Taka jagnięcina chyba tylko na Wyspach

Wieczorem czekała nas elegancka kolacja w starej, lokalnej restauracji. Pete – przedstawiciel PING, (który zaczął grać w golfa, gdy ja przychodziłem na świat) – pełnił rolę gospodarza. Powitał nas, gratulując czołowych lokat w tegorocznym cyklu turniejów PING. Okazało się, że firma traktuje Polskę dość szczególnie. Naszym golfowym kolegom z innych krajów firma raczej nie funduje takich wizyt. Przyjazdy Polaków do fabryki PING pod wodzą Davida Ekberga są więc niepowtarzalne. Poczuliśmy się jeszcze bardziej wyjątkowo. Nie mniej wyjątkowa okazała się jagnięcina. Konia (owcy?) z rzędem temu, kto potrafiłby w Polsce wskazać lokal podający tak pyszne mięso.

 

Feeding before fitting

Śniadanie o 8:15, ale pierwsi siedzieli przy stole już koło ósmej.
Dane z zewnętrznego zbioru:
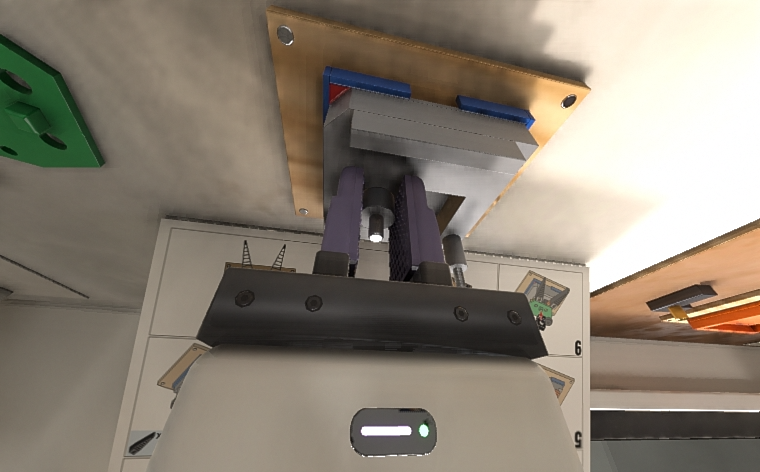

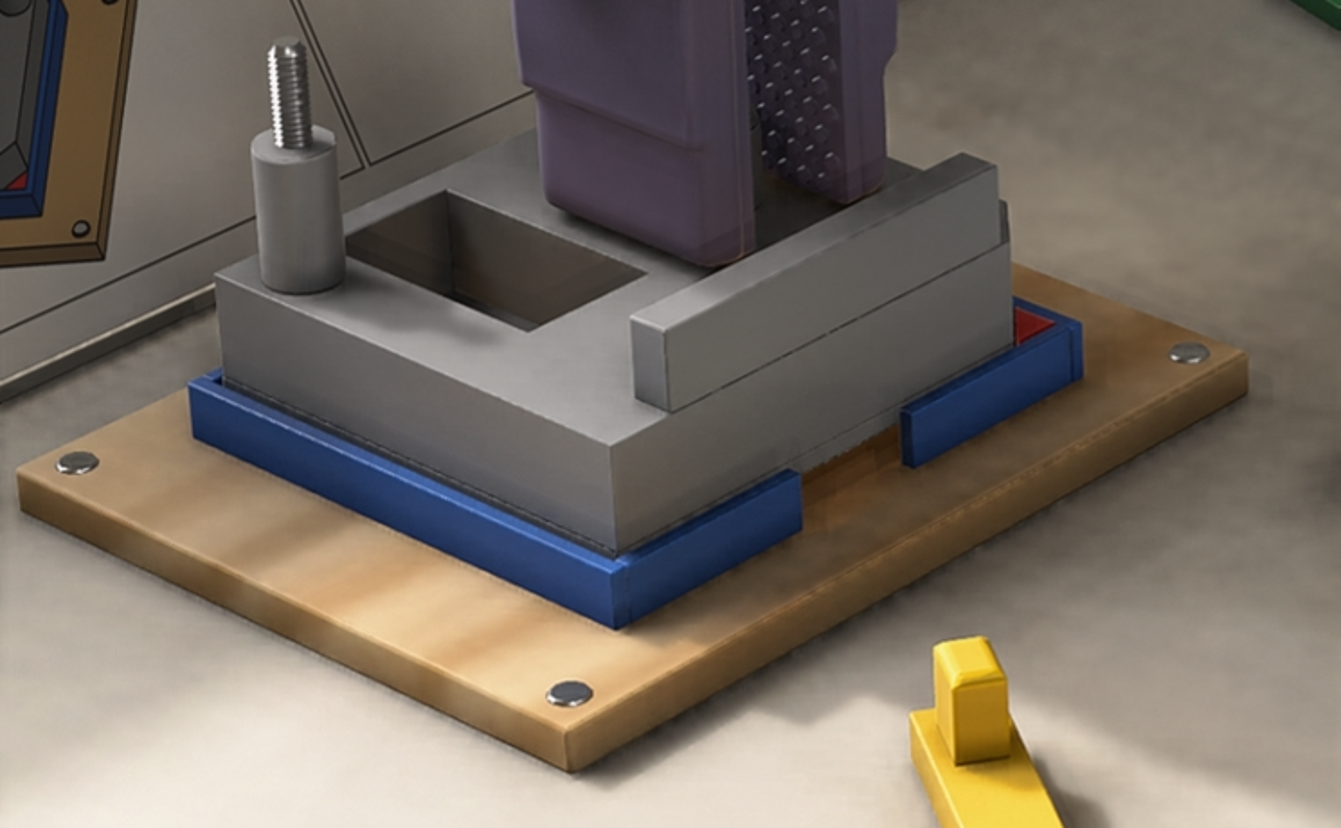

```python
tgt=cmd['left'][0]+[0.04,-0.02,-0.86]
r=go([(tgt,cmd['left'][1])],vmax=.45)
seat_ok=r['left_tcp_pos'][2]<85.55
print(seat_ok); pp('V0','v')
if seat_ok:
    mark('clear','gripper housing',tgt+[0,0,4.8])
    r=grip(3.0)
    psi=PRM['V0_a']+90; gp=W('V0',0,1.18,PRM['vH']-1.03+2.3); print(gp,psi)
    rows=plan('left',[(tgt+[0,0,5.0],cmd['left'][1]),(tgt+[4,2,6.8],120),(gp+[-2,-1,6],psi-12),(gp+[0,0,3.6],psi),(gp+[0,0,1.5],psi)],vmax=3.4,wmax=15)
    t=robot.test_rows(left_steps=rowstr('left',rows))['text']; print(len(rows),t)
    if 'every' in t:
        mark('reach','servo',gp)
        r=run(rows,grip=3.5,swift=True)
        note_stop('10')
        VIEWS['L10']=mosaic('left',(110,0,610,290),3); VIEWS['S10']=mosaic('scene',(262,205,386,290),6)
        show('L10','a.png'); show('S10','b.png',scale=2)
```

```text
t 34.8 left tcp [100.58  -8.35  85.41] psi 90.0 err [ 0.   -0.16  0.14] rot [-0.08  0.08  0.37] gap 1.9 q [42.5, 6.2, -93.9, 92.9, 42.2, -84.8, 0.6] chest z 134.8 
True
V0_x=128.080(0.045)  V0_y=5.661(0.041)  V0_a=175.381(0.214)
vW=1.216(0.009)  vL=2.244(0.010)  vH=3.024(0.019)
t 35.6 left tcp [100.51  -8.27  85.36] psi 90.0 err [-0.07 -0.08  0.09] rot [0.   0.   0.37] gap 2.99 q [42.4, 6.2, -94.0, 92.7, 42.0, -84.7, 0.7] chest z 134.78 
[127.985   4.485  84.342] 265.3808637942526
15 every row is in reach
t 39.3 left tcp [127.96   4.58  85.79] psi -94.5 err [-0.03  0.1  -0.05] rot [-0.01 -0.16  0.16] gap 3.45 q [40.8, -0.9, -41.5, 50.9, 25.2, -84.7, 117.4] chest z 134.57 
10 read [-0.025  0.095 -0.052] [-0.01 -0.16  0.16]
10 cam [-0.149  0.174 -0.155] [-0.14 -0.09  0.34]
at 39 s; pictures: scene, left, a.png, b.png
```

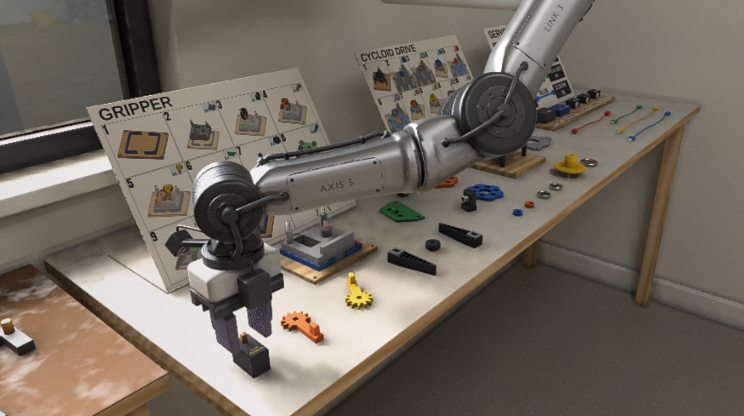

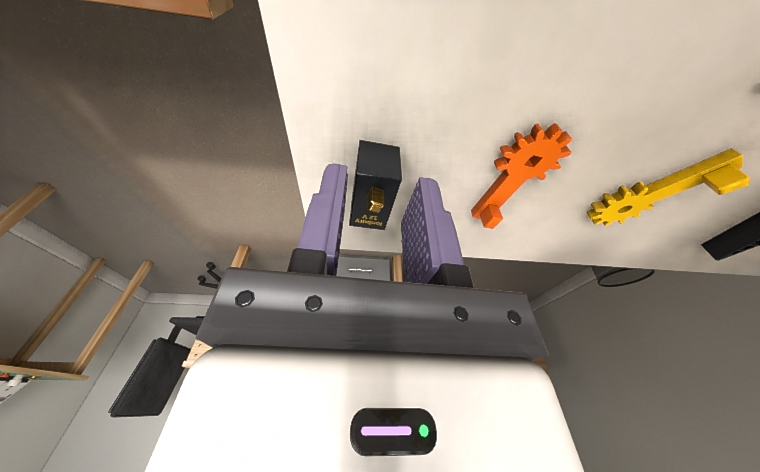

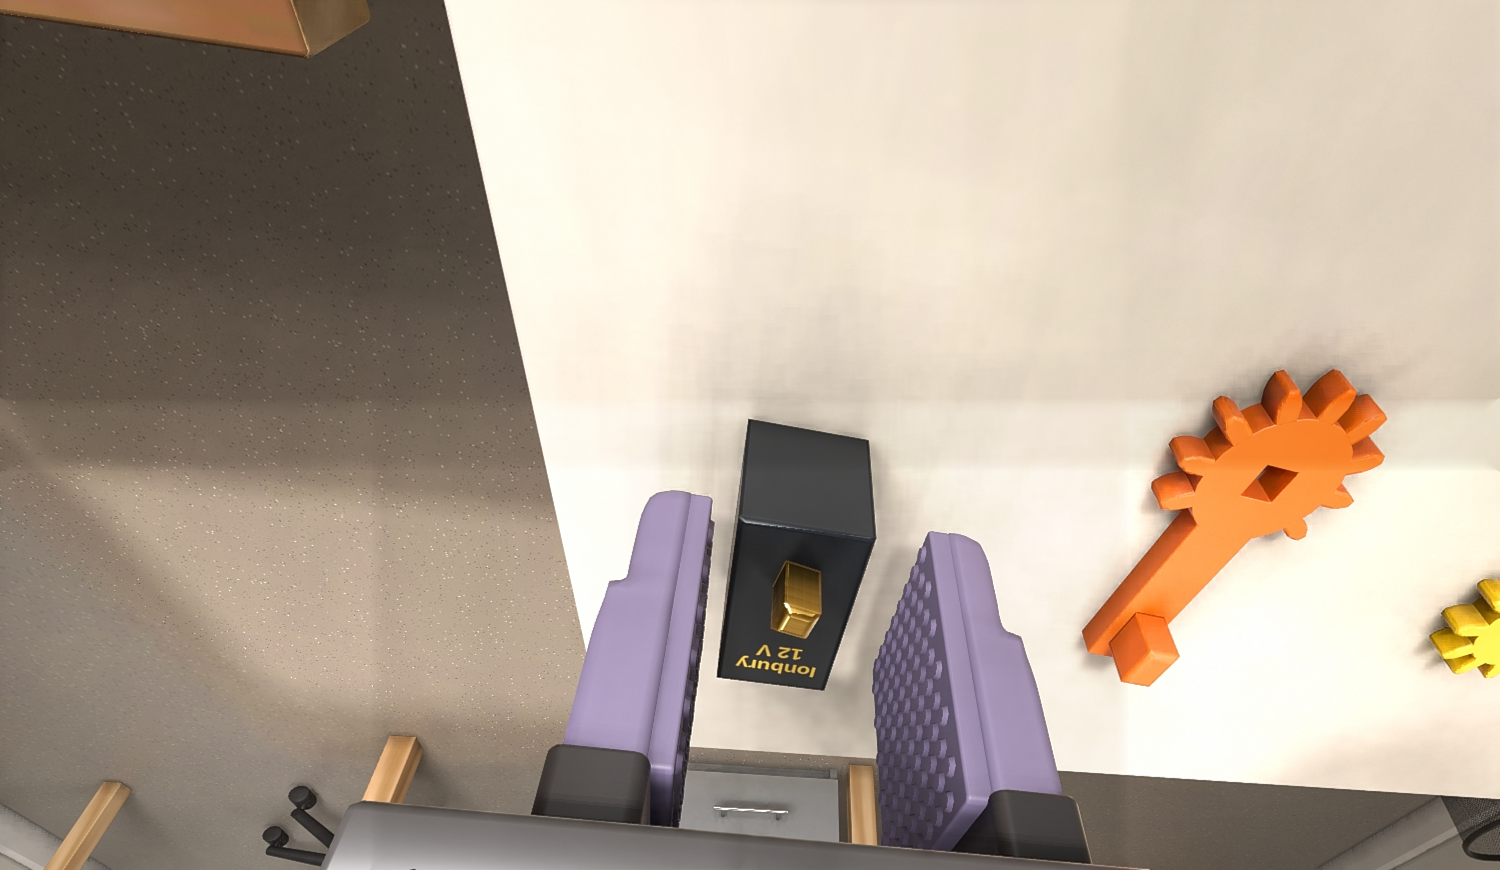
Byle prędzej, szkoda każdej minuty. Nawet na zbyt długi sen. Zjedzenie o tej porze jajek, kiełbasy, boczku, fasoli, grzanek, pieczonych pomidorów i smażonych ziemniaków, to jednak nie lada wyczyn. Przynajmniej dla mnie. Wkrótce jednak okazało się, że warto dobrze się najeść.

Od 9:00 zaczęliśmy fitting. Bite (sic!) półtorej godziny wybijania piłek wymagało tego solidnego, angielskiego śniadania. Równolegle na trzech stanowiskach tutejsi specjaliści pracowali indywidualnie z każdym z nas. Steve okazał się doskonały we współpracy. Najpierw dokładnie opisał, co będziemy robić, pokazał ściany pełne shaftów, główek kijów i rozmaitych narzędzi, a potem zaprosił mnie na stanowisko. Stalowa siódemka w rękę, Trackman za plecami uruchomiony i grzejemy. Steve był uprzejmy komentować („good shot!”), gdy tylko dałem mu do tego powód. Podświadomie starałem się, by miał jak najczęściej. Wcale jednak nie chodziło o popisywanie się umiejętnościami przed fitterem. Głównym celem całego ćwiczenia jest dobranie takich kijów, które najbardziej wspierają golfistę, grającego w określony sposób. Dlatego pracowaliśmy indywidualnie, a każdy z nas otrzymał na koniec swój własny raport z fittingu.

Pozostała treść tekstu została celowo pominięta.